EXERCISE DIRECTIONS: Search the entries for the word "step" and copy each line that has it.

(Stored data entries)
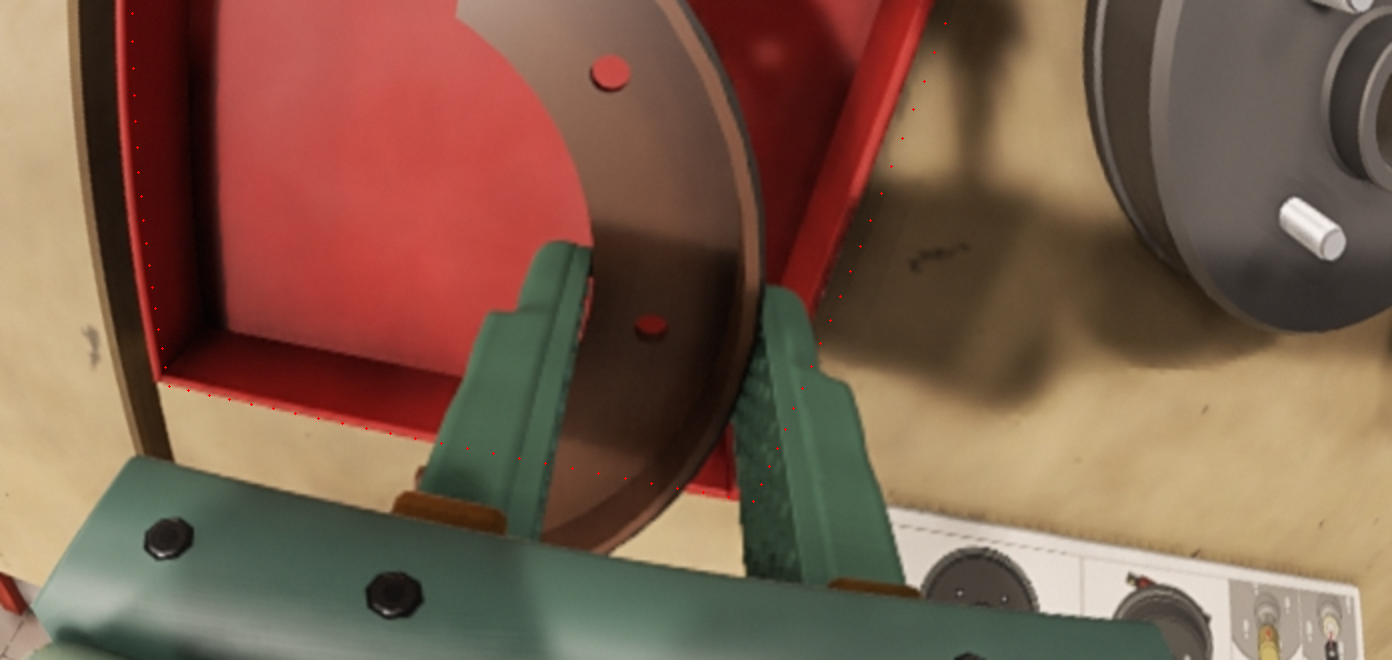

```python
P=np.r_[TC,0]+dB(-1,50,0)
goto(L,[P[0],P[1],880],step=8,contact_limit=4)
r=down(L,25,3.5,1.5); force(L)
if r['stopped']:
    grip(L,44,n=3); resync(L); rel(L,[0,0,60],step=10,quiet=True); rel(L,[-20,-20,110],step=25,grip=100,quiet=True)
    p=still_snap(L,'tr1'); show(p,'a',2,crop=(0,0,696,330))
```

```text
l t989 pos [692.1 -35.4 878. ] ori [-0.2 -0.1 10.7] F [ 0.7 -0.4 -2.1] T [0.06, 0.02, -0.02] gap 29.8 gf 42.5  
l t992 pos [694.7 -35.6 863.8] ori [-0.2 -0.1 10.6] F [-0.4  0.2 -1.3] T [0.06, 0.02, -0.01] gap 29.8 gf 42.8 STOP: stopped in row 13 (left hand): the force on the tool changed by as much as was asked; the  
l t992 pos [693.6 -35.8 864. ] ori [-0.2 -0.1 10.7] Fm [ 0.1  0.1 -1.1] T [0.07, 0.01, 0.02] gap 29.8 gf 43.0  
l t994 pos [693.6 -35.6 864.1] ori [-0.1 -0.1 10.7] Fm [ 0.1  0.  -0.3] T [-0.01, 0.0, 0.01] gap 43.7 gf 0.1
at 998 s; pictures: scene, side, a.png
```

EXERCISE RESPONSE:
goto(L,[P[0],P[1],880],step=8,contact_limit=4)
    grip(L,44,n=3); resync(L); rel(L,[0,0,60],step=10,quiet=True); rel(L,[-20,-20,110],step=25,grip=100,quiet=True)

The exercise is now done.